L’idée selon laquelle c’est la seule période de développement qui va permettre de considérer le mécanisme de défense s’avère reposer sur une logique qui peut paraître rigide. En effet, nous pensons que c’est autant la nature du processus que le contexte qui le sous-tend et au sein duquel son expression va se déployer qui compte.

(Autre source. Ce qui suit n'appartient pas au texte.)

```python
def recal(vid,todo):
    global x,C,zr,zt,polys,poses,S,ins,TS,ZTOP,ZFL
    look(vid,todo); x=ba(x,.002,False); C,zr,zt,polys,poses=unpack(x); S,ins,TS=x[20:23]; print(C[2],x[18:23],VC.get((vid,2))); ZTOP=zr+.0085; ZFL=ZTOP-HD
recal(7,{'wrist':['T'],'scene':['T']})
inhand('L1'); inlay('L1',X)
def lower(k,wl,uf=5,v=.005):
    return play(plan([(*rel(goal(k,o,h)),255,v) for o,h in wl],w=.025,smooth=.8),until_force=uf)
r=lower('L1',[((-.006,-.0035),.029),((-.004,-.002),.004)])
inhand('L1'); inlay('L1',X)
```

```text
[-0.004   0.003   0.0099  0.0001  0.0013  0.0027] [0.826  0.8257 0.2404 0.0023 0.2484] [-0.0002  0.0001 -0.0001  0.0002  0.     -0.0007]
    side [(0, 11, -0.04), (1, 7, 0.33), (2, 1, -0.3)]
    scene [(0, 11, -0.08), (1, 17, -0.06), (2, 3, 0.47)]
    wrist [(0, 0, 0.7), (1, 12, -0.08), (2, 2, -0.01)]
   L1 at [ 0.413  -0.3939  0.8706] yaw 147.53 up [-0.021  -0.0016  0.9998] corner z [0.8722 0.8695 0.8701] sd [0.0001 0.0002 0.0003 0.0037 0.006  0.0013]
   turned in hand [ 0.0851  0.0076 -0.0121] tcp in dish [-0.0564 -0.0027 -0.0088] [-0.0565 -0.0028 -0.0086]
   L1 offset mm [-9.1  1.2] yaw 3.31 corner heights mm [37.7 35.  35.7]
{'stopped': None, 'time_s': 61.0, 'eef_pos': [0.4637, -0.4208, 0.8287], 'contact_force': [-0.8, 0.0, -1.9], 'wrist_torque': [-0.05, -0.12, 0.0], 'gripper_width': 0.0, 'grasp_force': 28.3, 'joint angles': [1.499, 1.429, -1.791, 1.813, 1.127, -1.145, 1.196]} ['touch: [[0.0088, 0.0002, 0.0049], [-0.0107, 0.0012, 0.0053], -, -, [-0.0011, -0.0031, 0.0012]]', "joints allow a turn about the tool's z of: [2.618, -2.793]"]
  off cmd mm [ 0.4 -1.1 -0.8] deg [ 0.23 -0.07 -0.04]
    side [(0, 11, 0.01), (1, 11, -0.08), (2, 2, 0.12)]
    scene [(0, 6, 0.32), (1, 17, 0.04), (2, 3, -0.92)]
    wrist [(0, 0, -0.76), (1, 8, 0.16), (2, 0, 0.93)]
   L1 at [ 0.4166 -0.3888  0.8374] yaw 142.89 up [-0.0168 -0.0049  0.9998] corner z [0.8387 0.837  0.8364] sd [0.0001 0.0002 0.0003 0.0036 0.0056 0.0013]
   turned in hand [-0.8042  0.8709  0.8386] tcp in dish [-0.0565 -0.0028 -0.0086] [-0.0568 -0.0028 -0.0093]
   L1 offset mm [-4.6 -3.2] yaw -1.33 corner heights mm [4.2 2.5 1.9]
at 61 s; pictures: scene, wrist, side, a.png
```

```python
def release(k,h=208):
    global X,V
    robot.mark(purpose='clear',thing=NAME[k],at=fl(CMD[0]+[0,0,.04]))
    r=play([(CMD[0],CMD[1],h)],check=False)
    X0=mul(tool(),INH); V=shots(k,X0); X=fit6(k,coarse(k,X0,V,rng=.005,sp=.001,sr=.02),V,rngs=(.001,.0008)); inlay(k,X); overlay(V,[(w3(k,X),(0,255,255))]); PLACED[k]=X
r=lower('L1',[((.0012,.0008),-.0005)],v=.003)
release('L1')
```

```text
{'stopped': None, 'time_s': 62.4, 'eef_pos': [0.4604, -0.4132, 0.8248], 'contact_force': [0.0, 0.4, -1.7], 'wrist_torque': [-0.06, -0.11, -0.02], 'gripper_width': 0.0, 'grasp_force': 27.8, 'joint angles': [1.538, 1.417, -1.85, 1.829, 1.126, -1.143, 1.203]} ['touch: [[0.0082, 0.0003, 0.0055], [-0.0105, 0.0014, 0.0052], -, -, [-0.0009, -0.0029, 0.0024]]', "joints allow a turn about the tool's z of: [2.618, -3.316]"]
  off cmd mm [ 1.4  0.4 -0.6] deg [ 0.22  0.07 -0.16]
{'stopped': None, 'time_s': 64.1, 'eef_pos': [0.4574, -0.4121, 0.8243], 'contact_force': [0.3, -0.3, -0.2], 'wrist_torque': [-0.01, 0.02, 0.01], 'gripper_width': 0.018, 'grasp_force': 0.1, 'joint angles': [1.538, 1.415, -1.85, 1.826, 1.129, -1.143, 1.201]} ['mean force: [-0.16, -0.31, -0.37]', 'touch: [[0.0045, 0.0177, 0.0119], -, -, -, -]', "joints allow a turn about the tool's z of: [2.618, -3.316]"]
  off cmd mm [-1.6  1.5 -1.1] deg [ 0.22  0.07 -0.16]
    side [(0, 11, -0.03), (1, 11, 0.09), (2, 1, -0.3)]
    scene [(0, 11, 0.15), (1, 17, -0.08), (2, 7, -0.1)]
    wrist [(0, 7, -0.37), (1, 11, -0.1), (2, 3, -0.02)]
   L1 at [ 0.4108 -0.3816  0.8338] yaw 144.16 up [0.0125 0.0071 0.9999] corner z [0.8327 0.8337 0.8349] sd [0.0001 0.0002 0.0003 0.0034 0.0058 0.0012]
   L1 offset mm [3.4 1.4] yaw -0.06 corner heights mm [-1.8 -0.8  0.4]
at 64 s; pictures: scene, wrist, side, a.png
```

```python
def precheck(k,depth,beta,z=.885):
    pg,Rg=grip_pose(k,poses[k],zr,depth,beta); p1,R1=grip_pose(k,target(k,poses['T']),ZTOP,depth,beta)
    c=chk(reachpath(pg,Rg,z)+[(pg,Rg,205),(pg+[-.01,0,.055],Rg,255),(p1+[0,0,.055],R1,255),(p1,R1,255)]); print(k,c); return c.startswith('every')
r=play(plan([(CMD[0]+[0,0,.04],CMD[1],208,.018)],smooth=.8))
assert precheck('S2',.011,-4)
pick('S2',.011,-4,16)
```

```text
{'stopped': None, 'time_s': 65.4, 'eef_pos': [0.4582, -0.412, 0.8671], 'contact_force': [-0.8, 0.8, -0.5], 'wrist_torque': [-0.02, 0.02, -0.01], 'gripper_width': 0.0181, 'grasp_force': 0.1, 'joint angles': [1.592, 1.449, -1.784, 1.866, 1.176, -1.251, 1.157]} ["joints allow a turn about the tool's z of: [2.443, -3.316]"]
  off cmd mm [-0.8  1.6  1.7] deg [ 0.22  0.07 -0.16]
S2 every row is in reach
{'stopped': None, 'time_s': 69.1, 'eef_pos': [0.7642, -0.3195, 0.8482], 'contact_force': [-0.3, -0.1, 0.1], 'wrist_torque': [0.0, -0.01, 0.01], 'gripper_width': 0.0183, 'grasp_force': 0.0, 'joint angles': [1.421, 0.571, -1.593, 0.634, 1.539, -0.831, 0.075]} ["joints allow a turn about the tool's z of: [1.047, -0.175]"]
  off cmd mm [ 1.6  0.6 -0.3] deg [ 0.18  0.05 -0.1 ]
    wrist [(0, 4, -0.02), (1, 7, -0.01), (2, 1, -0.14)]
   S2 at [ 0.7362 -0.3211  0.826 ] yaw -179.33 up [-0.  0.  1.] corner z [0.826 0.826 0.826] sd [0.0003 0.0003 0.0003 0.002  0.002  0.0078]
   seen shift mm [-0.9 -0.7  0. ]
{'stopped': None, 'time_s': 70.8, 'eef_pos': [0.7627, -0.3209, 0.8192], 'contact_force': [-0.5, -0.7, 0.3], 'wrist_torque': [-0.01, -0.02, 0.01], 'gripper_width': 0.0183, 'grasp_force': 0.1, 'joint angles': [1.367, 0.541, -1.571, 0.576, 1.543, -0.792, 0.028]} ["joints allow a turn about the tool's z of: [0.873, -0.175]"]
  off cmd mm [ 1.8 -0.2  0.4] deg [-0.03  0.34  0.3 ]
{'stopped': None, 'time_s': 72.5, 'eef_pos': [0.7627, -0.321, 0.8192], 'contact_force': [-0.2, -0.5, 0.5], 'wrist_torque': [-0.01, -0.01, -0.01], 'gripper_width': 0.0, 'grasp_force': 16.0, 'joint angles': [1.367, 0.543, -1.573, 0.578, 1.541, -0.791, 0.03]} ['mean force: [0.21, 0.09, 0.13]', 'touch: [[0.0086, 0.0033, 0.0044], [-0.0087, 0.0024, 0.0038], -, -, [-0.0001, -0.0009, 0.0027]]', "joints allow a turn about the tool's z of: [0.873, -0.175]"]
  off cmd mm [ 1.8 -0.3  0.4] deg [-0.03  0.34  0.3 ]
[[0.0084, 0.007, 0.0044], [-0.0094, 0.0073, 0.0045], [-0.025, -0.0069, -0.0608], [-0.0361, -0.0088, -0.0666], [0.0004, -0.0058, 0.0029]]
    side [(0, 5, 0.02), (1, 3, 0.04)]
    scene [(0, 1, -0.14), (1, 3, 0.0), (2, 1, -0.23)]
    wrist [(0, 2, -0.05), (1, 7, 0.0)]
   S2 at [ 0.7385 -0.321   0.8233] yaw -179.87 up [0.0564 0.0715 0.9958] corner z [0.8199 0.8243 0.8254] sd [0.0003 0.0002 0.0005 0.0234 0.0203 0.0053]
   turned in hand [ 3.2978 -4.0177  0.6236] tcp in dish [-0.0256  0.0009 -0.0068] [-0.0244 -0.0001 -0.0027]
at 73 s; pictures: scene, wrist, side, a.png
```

Nous pouvons exemplifier notre propos en prenant appui sur le modèle développé par Ferrant (2007). Dans cette optique, nous pouvons arguer qu’un enfant peut être en proie à une angoisse de castration elle-même potentiellement teintée et colorée d’autres formes d’angoisses en fonction de la diversité de ses expériences vécues. Nous pensons pour notre part qu’il en est de même pour les défenses. Si un enfant vit une situation similaire à une expérience passée qui avait suscité de l’angoisse et donc l’utilisation d’une défense, les défenses précoces liées à cette angoisse précoce se réactualiseront et pourront infiltrer en partie son organisation psychique et ainsi coexister avec les défenses dites de niveau « plus élaboré ». Dans cette optique, on comprend bien pourquoi il peut être réducteur de considérer

95 le mécanisme de défense du seul point de vue de la période de développement de laquelle il émerge. En effet, dans cette perspective, une majorité de défenses dites archaïques signerait quasi nécessairement un fonctionnement psychotique alors qu’on peut raisonnablement penser qu’elles soient la réponse à des angoisses archaïques qui colorent le fonctionnement psychique sans pour autant en constituer les principales modalités de fonctionnement. Ce positionnement n’est pas très éloigné des propositions de Bergeret (1972) selon qui l’on peut considérer les défenses en fonction du fait qu’elles défendent le moi ou le soi : les premières ayant trait plus particulièrement à l’accès à la position dépressive et à l’abord du complexe œdipien tandis que les secondes concernent plutôt le registre des défenses et angoisses primitives.

Nous nous positionnons donc en faveur d’une vision des défenses non plus seulement en fonction de leur période d’apparition, mais aussi plus finement en fonction des différents processus et paliers visés par le développement. La nuance entre les deux positions paraît négligeable mais est néanmoins de taille. En effet, il s’agit ici de considérer que des mécanismes de défense différents peuvent coexister au sein d’une même organisation psychique. Plus précisément encore, le recours à ce modèle nous permet d’une part, de prendre en compte la diversité des modes de défense utilisés par l’enfant, d’autre part de considérer les défenses non plus seulement sous l’angle psychopathologique mais comme ayant une fonction structurante et bénéfique quant au développement en tant qu’elles permettent à l’enfant d’accéder aux différents processus organisateurs.